Antitumor and apoptosis-inducing effects of α-mangostin extracted from the pericarp of the mangosteen fruit (Garcinia mangostana L.)in YD-15 tongue mucoepidermoid carcinoma cells.

α-mangostin is a dietary xanthone which has been shown to have antioxidant, anti-allergic, antiviral, antibacterial, anti-inflammatory and anticancer effects in various types of human cancer cells. In the present study, we aimed to elucidate the molecular mechanisms responsible for the apoptosis-inducing effects of α-mangostin on YD-15 tongue mucoepidermoid carcinoma cells.

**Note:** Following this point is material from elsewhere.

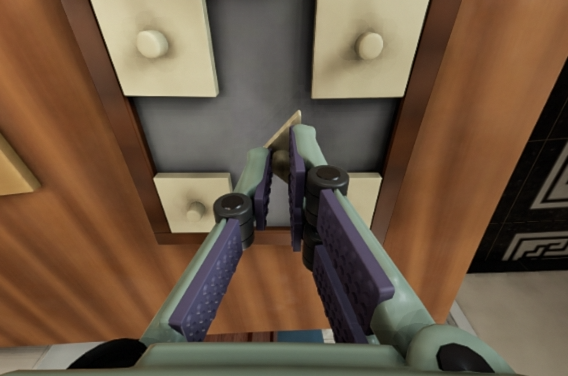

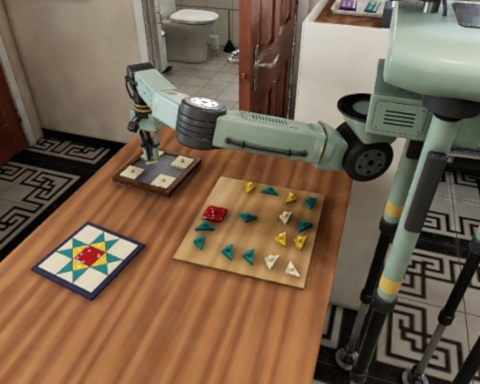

The results from MTT assays revealed that cell proliferation significantly decreased in a dose-dependent manner in the cells treated with α-mangostin. DAPI staining illustrated that chromatin condensation in the cells treated with 15 µM α-mangostin was far greater than that in the untreated cells. Flow cytometric analysis indicated that α-mangostin suppressed YD-15 cell viability by inducing apoptosis and promoting cell cycle arrest in the sub-G1 phase. Western blot analysis of various signaling molecules revealed that α-mangostin targeted the extracellular signal­regulated kinase 1/2 (ERK1/2) and p38 mitogen-activated protein kinase (MAPK) signaling pathways through the inhibition of ERK1/2 and p38 phosphorylation in a dose­dependent manner. α-mangostin also increased the levels of Bax (pro-apoptotic), cleaved caspase-3, cleaved caspase-9 and cleaved-poly(ADP-ribose) polymerase (PARP), whereas the levels of the anti-apoptotic factors, Bcl-2 and c-myc, decreased in a dose-dependent manner. The anticancer effects of α-mangostin were also investigated in a tumor xenograft mouse model. The α-mangostin-treated nude mice bearing YD-15 tumor xenografts exhibited a significantly reduced tumor volume and tumor weight due to the potent promoting effects of α-mangostin on cancer cell apoptosis, as determined by TUNEL assay. Immunohistochemical analysis revealed that the level of cleaved caspase-3 increased, whereas the Ki-67, p-ERK1/2 and p-p38 levels decreased in the α-mangostin­treated mice. Taken together, the findings of our study indicate that α-mangostin induces the apoptosis of YD-15 tongue carcinoma cells through the ERK1/2 and p38 MAPK signaling pathways.